Obviously there’re detractors who’ll never see the film (not even for their own Oscar Quests!), or have a litany of “well actually” rebuttals prepped for sharing at the drop of a mention. If anyone in Masafer Yatta were criminals, terrorists, rampaging invaders, or so much as slightly rude to restaurant waitstaff, none of that is portrayed here. If your stance is that such absences are irrelevant because all Palestinians are trespassers without rights just on instant principle, and if you are all about rendering your judgments of entire peoples in broad generalizations, then you and No Other Land will not be friends. It probably isn’t playing in your city anyway. I hear Dog Man has some cute parts, though.
…
Meanwhile in the customary MCC film breakdowns:
Hey, look, it’s that one actor!: Among numerous news clips spliced in among the verité, one features former UK Prime Minister Tony Blair taking a seven-mile walk through Masafer Yatta to tour the wreckage and some of the remaining homes. We’re told some demolition orders were subsequently rescinded for a while, long enough to make England feel a difference was made by this light intervention. ‘Twas only a temporary reprieve, judging by how the film does not end immediately with that report.
How about those end credits?

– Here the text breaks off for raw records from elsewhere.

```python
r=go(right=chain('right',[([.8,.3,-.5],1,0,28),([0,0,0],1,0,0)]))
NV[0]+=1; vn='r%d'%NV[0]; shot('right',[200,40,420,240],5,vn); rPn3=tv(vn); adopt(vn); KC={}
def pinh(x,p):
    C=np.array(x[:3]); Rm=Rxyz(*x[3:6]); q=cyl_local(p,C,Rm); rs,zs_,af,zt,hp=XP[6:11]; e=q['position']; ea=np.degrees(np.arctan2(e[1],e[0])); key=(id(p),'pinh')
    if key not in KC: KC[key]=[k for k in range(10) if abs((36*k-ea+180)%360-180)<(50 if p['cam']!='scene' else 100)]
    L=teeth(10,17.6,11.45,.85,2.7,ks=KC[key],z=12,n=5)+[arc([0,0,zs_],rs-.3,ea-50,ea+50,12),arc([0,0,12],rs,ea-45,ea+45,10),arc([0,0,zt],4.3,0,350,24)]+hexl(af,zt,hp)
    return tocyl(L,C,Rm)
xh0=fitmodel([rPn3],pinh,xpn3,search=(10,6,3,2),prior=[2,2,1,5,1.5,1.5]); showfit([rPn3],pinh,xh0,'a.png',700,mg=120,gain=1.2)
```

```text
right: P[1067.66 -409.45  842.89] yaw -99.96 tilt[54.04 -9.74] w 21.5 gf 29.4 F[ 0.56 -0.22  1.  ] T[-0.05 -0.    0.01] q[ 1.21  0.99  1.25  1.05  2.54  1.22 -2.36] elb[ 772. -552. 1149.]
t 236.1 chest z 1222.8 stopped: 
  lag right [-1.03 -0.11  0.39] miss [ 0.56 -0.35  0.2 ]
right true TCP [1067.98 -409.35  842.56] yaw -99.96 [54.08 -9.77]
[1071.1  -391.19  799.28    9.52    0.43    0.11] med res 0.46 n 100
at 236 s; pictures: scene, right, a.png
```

No, there’s no scene after the No Other Land end credits, which are quite short and conclude with a list of the grants and funds that made the film possible despite seemingly zero support from Hollywood.
Out in the lobby afterward, representatives from the Indiana chapter of Jewish Voice for Peace had a table set up and were giving out free pamphlets, buttons, and info for those who want to learn more from their perspective.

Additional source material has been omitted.